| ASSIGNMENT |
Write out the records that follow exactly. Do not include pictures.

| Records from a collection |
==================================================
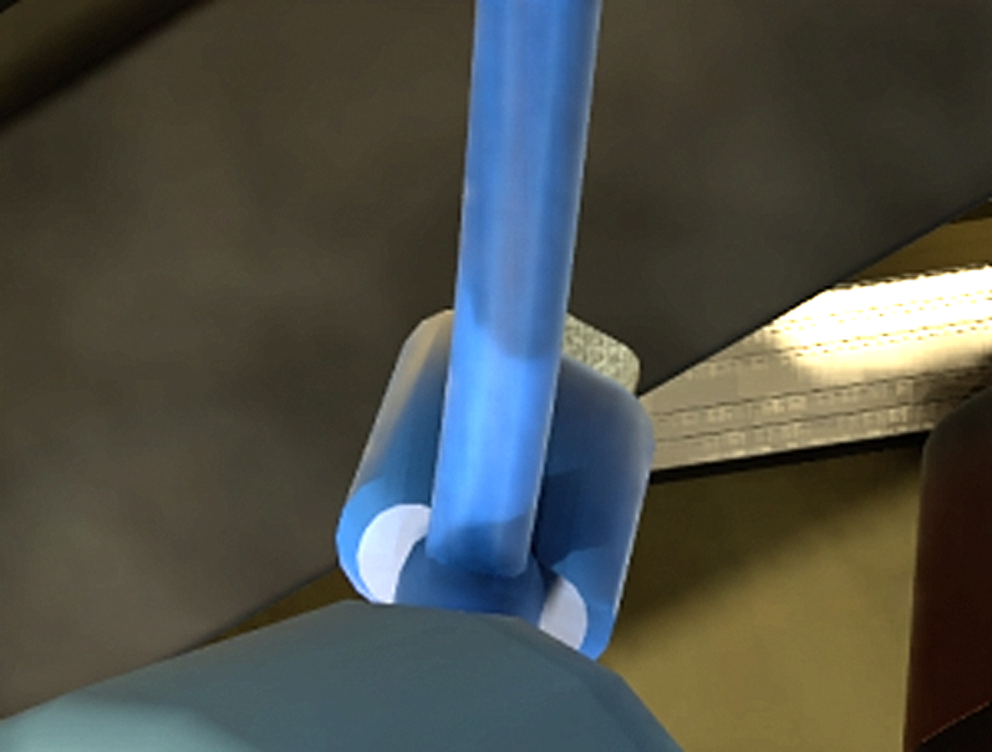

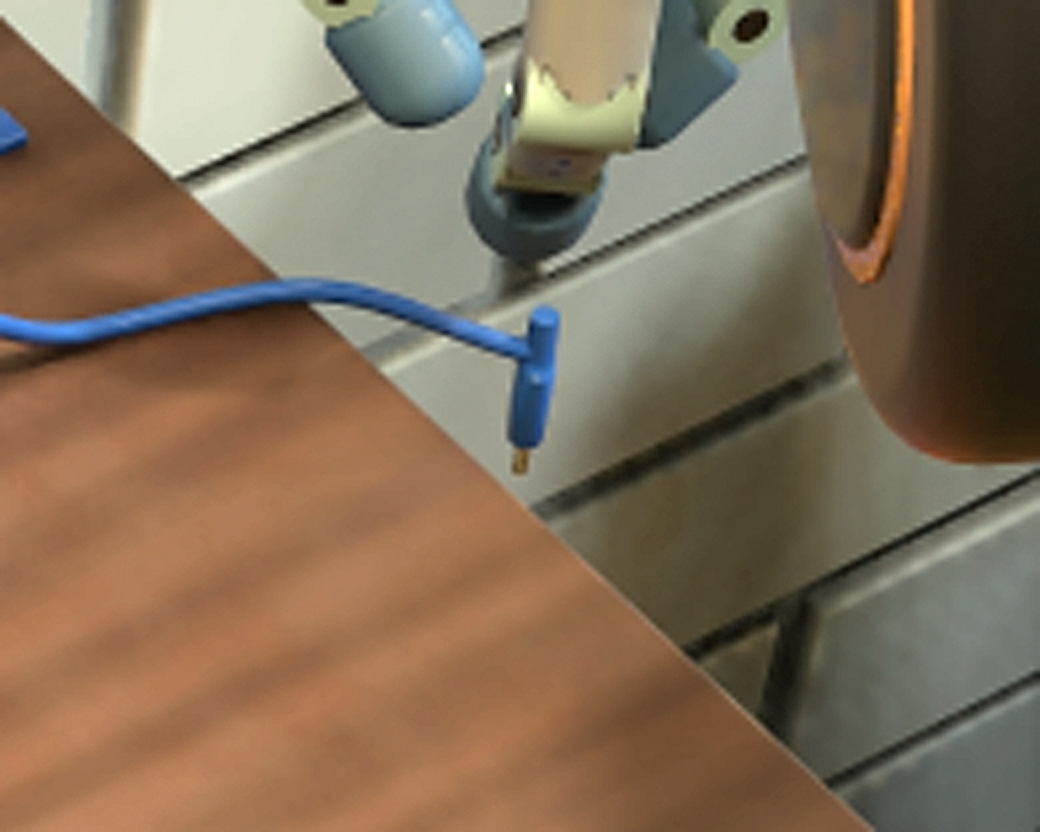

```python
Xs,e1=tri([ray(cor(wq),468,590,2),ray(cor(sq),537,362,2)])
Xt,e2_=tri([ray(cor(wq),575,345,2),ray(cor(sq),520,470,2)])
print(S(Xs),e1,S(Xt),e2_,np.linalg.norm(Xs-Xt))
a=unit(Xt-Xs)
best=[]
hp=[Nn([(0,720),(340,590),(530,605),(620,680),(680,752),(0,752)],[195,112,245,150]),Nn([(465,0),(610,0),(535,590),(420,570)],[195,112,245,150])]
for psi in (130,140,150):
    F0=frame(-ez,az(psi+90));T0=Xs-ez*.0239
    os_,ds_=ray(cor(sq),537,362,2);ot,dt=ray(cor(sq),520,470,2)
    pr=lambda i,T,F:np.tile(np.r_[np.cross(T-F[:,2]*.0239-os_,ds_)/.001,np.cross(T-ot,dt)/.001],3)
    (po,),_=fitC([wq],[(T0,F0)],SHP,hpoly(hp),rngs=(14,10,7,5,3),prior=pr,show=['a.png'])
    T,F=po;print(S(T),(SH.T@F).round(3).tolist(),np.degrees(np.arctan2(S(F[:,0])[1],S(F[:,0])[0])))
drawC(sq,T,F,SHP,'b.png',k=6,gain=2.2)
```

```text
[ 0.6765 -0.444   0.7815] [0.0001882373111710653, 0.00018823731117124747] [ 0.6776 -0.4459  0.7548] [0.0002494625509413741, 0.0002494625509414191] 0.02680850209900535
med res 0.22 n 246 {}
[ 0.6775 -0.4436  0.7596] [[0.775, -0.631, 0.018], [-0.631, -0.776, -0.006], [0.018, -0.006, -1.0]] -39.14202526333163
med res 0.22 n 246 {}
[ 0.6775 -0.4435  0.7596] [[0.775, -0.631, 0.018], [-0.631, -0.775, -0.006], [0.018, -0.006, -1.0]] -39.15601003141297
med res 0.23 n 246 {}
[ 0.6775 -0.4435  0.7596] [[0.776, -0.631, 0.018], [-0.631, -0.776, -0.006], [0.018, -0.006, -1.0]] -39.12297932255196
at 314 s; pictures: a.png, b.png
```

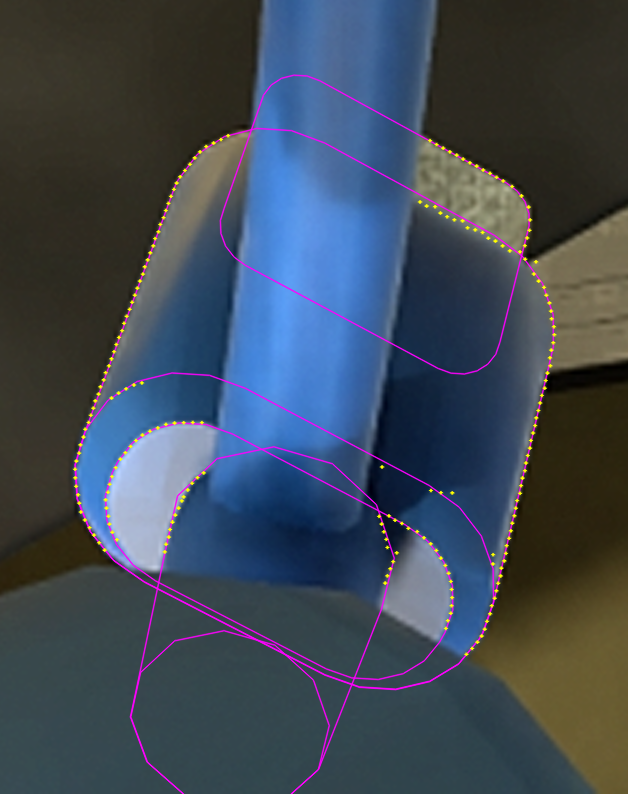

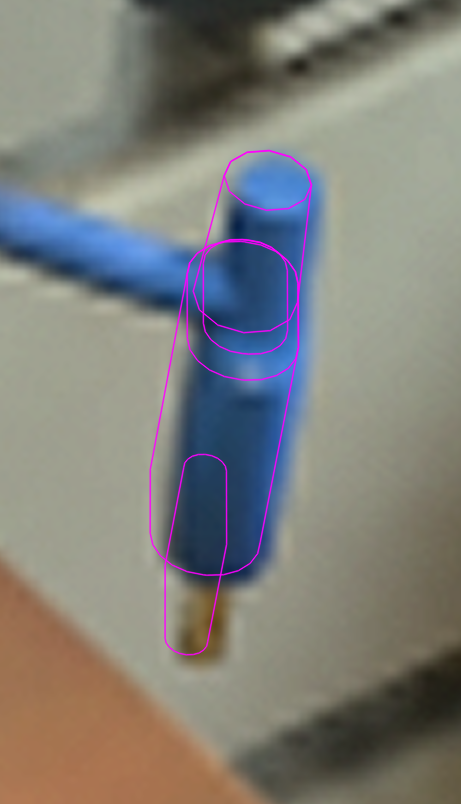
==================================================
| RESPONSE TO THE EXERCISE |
```python
Xs,e1=tri([ray(cor(wq),468,590,2),ray(cor(sq),537,362,2)])
Xt,e2_=tri([ray(cor(wq),575,345,2),ray(cor(sq),520,470,2)])
print(S(Xs),e1,S(Xt),e2_,np.linalg.norm(Xs-Xt))
a=unit(Xt-Xs)
best=[]
hp=[Nn([(0,720),(340,590),(530,605),(620,680),(680,752),(0,752)],[195,112,245,150]),Nn([(465,0),(610,0),(535,590),(420,570)],[195,112,245,150])]
for psi in (130,140,150):
    F0=frame(-ez,az(psi+90));T0=Xs-ez*.0239
    os_,ds_=ray(cor(sq),537,362,2);ot,dt=ray(cor(sq),520,470,2)
    pr=lambda i,T,F:np.tile(np.r_[np.cross(T-F[:,2]*.0239-os_,ds_)/.001,np.cross(T-ot,dt)/.001],3)
    (po,),_=fitC([wq],[(T0,F0)],SHP,hpoly(hp),rngs=(14,10,7,5,3),prior=pr,show=['a.png'])
    T,F=po;print(S(T),(SH.T@F).round(3).tolist(),np.degrees(np.arctan2(S(F[:,0])[1],S(F[:,0])[0])))
drawC(sq,T,F,SHP,'b.png',k=6,gain=2.2)
```

```text
[ 0.6765 -0.444   0.7815] [0.0001882373111710653, 0.00018823731117124747] [ 0.6776 -0.4459  0.7548] [0.0002494625509413741, 0.0002494625509414191] 0.02680850209900535
med res 0.22 n 246 {}
[ 0.6775 -0.4436  0.7596] [[0.775, -0.631, 0.018], [-0.631, -0.776, -0.006], [0.018, -0.006, -1.0]] -39.14202526333163
med res 0.22 n 246 {}
[ 0.6775 -0.4435  0.7596] [[0.775, -0.631, 0.018], [-0.631, -0.775, -0.006], [0.018, -0.006, -1.0]] -39.15601003141297
med res 0.23 n 246 {}
[ 0.6775 -0.4435  0.7596] [[0.776, -0.631, 0.018], [-0.631, -0.776, -0.006], [0.018, -0.006, -1.0]] -39.12297932255196
at 314 s; pictures: a.png, b.png
```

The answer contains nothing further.